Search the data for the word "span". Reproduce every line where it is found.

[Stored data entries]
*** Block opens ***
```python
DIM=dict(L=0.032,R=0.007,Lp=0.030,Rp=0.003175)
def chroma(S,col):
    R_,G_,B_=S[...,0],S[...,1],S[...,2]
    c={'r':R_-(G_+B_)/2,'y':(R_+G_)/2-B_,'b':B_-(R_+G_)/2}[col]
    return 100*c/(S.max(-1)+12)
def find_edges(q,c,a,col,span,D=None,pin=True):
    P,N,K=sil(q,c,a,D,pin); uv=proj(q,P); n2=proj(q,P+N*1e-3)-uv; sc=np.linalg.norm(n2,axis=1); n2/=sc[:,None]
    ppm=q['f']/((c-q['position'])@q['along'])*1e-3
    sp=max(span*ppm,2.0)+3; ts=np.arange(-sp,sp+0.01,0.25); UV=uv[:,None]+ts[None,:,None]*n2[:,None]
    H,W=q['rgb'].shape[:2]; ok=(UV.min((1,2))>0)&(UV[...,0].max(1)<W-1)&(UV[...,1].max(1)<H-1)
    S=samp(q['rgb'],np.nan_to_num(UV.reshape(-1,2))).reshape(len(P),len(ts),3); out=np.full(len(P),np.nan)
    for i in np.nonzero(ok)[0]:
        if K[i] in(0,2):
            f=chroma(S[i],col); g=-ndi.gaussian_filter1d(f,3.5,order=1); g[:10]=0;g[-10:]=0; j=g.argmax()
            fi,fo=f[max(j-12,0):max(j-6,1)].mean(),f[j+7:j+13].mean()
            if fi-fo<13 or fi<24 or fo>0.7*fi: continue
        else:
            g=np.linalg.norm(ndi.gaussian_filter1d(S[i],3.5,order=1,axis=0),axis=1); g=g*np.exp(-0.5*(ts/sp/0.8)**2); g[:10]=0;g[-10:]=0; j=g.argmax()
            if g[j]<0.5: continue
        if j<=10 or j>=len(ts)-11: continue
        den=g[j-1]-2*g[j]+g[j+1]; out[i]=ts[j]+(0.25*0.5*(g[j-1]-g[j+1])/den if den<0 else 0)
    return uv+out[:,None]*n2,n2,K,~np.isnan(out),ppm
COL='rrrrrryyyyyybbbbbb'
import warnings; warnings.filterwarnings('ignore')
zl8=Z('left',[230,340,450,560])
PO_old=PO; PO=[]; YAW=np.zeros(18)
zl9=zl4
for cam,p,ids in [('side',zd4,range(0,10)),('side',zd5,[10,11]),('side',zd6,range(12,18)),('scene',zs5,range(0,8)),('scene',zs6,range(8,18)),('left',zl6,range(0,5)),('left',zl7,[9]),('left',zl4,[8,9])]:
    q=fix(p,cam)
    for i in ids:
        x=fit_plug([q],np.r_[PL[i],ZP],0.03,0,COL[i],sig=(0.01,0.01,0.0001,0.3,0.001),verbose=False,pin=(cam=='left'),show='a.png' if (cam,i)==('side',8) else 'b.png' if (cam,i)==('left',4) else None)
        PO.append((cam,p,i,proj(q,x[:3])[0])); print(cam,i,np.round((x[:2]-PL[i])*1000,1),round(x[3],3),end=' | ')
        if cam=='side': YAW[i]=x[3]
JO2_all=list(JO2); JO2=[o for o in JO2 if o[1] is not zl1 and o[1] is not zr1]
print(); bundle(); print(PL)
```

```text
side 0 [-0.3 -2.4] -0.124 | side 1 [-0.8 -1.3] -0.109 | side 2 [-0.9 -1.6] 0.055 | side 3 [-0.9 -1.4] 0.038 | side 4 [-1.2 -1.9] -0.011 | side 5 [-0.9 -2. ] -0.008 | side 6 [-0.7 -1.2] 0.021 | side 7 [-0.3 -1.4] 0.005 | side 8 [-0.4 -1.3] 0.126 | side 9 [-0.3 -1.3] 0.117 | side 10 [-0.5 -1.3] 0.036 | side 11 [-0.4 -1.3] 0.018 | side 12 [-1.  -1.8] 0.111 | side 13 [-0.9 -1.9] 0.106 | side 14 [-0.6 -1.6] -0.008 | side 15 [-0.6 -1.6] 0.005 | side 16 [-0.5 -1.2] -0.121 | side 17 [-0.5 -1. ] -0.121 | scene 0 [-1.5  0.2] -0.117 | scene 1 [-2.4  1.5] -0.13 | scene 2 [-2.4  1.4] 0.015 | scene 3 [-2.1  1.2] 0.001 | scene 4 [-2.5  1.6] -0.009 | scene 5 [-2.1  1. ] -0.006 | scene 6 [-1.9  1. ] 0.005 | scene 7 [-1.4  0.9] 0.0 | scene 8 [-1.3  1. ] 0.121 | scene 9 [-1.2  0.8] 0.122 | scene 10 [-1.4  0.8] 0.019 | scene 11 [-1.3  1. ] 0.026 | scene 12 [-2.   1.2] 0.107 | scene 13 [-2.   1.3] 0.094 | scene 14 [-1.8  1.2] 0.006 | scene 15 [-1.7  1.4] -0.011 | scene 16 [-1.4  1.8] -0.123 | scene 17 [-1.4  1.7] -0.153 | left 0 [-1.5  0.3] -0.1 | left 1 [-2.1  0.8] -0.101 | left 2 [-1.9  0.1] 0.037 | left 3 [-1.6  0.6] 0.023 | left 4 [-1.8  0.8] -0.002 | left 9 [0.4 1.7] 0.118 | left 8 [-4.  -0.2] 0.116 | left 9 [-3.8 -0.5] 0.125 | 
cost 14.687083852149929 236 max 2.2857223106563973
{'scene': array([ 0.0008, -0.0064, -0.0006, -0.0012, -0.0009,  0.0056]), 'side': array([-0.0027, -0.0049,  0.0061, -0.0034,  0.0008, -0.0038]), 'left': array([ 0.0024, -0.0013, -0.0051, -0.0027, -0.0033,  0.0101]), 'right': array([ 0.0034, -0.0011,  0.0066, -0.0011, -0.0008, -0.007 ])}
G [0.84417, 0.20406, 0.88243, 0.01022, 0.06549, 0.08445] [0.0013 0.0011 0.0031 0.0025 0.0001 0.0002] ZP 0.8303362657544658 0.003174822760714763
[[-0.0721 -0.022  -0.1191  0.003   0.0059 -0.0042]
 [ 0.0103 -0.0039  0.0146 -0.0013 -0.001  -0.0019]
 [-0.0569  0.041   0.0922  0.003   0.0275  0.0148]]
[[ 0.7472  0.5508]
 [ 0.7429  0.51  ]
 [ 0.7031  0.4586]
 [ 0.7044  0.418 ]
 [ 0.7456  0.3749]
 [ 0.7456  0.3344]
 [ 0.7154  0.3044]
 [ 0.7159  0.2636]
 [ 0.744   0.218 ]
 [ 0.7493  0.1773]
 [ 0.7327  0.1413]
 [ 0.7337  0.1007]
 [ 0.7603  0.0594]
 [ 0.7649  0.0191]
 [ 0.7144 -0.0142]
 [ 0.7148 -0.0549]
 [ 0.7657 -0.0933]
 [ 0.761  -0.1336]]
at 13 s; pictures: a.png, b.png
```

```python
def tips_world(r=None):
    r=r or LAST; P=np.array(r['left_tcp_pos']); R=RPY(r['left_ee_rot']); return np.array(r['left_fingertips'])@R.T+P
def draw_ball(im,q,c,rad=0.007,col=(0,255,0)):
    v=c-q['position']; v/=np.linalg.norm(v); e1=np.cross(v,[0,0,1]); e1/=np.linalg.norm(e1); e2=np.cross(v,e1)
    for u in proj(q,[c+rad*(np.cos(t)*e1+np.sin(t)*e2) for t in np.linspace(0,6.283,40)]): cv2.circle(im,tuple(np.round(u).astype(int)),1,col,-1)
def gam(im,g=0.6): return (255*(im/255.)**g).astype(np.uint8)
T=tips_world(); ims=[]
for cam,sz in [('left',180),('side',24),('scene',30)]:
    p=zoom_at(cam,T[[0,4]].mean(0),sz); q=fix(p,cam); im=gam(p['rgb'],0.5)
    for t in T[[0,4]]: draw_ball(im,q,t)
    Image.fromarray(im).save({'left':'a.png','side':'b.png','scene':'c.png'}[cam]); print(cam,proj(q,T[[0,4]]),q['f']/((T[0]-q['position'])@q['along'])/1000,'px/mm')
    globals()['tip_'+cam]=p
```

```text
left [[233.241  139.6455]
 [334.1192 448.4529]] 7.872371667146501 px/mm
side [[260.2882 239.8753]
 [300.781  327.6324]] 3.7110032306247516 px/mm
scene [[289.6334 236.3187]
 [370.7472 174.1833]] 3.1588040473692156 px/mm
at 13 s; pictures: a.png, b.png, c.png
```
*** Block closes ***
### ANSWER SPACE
def find_edges(q,c,a,col,span,D=None,pin=True):
    sp=max(span*ppm,2.0)+3; ts=np.arange(-sp,sp+0.01,0.25); UV=uv[:,None]+ts[None,:,None]*n2[:,None]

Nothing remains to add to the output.